I was confused by the responsibility. ‘I don’t know… It can’t be good for her to be in this state. But shouldn’t we try and wean her off medication? We won’t be able to get any more if it runs out, will we?’

‘I’m not sure,’ he admitted. ‘What’s all this about her face? Does she look any different from before?’

‘No. Except for the line of stitches… I don’t know what that was about.’

‘She didn’t have any facial injury before she went into the hospital?’

‘No, it was just her leg. It got infected – she was feverish. She had hallucinations then too, but it was nothing to do with her face.’

‘Maybe she fell out of bed and hurt herself.’

‘Fell out of bed – yes, that’ll be right,’ I said. ‘Sorry – I can’t help being a bit cynical about the hospital, considering everything.’

‘No need to apologise. You do far too much of that as it is… Let’s try and get through the night without the sedative if we can. You never know when we might need it.’

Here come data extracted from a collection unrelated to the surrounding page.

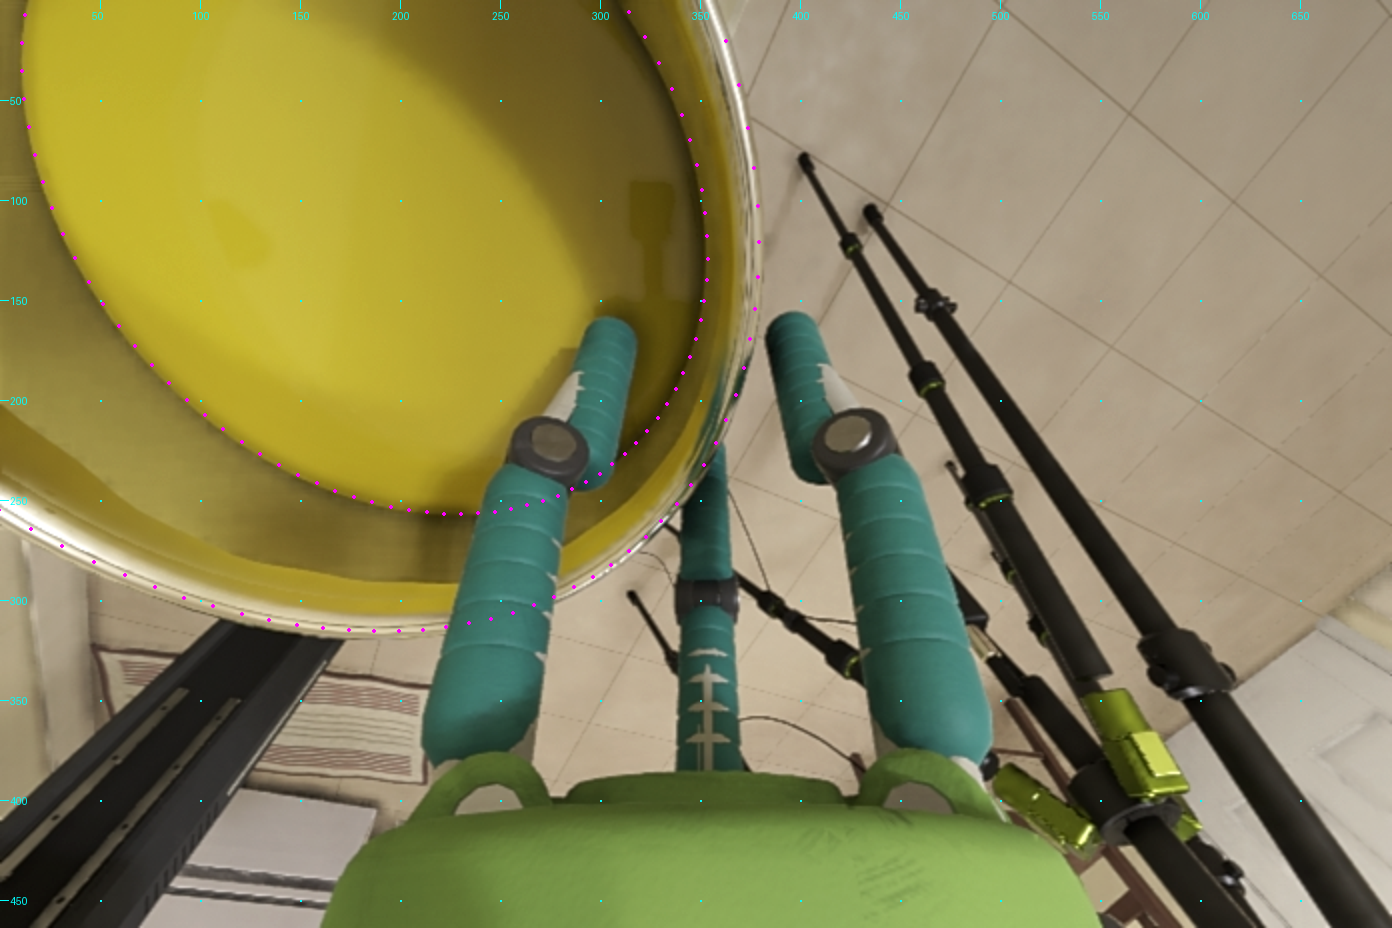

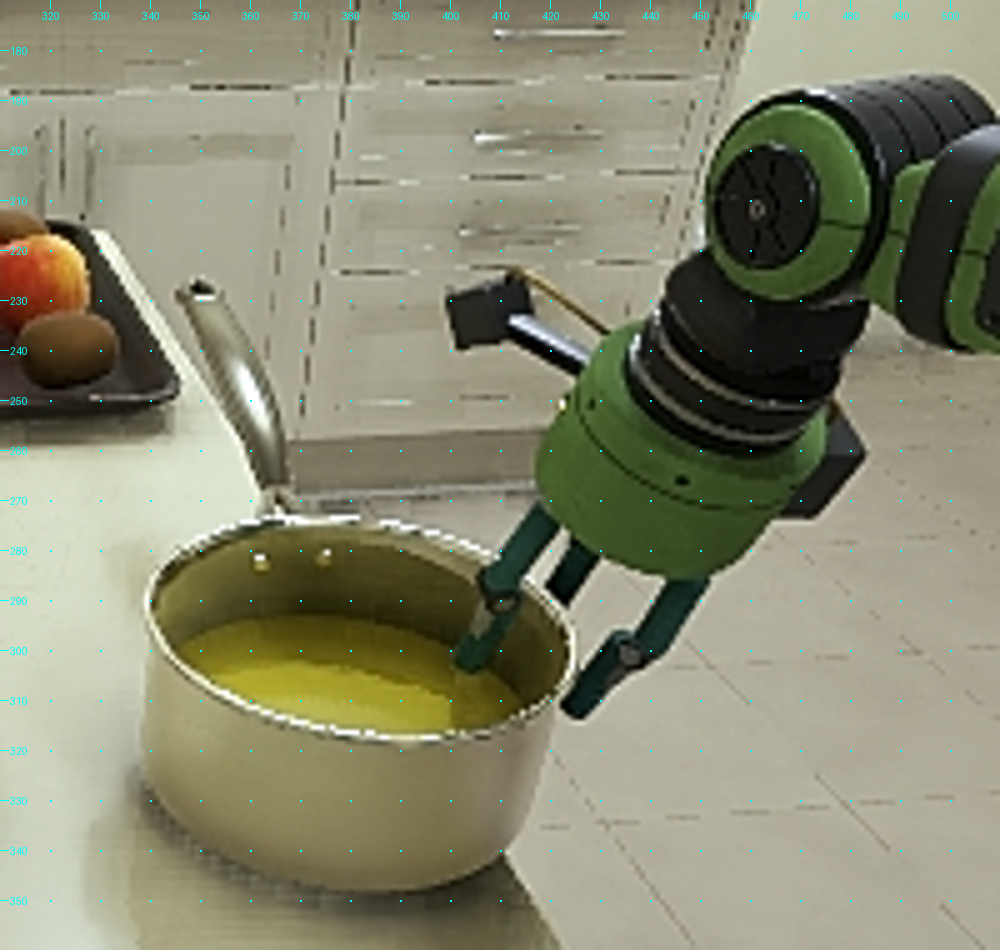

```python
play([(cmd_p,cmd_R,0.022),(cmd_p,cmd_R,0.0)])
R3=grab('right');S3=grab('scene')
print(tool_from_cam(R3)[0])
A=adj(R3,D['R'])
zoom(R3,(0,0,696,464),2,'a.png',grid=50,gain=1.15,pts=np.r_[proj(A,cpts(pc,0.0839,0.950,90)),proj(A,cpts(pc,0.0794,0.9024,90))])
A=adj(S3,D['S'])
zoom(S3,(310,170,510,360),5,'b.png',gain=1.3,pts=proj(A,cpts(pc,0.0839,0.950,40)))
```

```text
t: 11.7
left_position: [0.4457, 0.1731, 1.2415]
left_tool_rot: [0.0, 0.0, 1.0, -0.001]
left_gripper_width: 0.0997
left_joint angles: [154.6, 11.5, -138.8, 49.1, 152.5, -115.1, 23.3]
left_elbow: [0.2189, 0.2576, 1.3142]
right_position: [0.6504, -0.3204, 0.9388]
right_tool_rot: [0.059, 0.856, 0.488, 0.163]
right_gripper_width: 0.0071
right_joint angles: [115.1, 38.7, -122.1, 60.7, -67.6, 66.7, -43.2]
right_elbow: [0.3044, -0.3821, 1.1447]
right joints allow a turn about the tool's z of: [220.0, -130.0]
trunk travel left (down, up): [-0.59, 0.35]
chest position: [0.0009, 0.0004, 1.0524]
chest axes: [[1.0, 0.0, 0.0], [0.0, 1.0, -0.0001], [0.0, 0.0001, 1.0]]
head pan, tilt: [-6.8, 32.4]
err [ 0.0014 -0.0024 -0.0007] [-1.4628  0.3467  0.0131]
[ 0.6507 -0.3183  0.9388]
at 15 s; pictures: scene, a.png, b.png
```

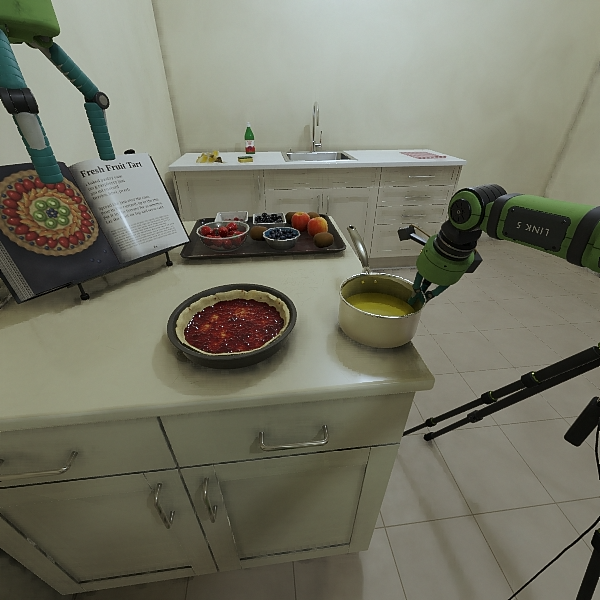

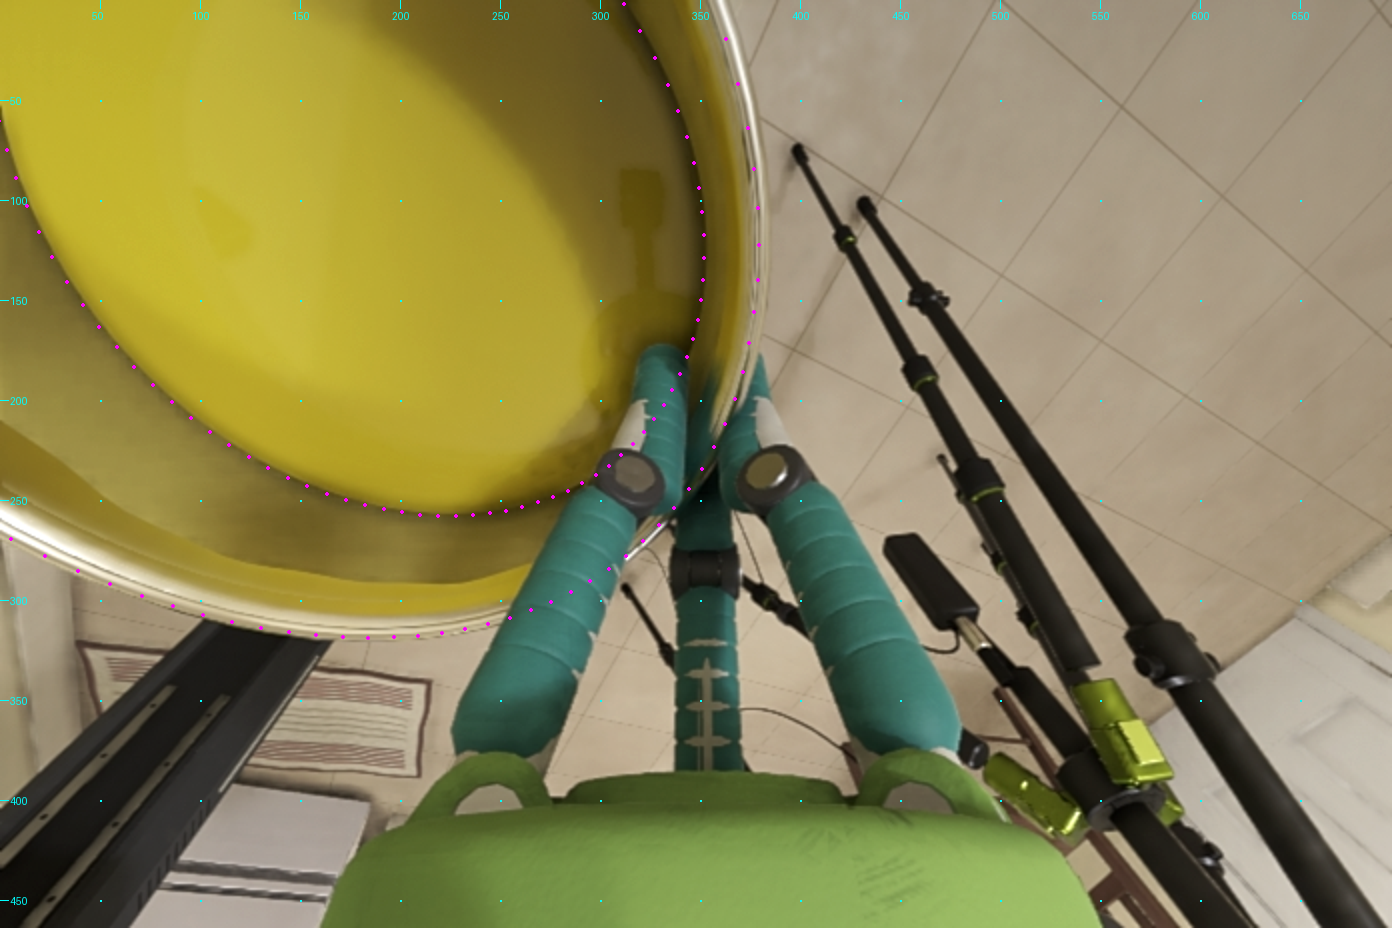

It was a struggle not to use the sedative, as it turned out, but it seemed to be worthwhile, for my mother went back to sleep eventually and was reassuringly awake and normal in the morning. She even wanted to get out of bed, and after a while I gave in and let her do that. She was wearing the really awful old tracksuit she had thrown in her bag the last time she left our house in Cramond. She told me she had worn it all the time while she was expecting Dan. I couldn’t remember, of course.

When I was alone with Jeff again, during the afternoon while she rested, he said to me suddenly, ‘Face transplants.’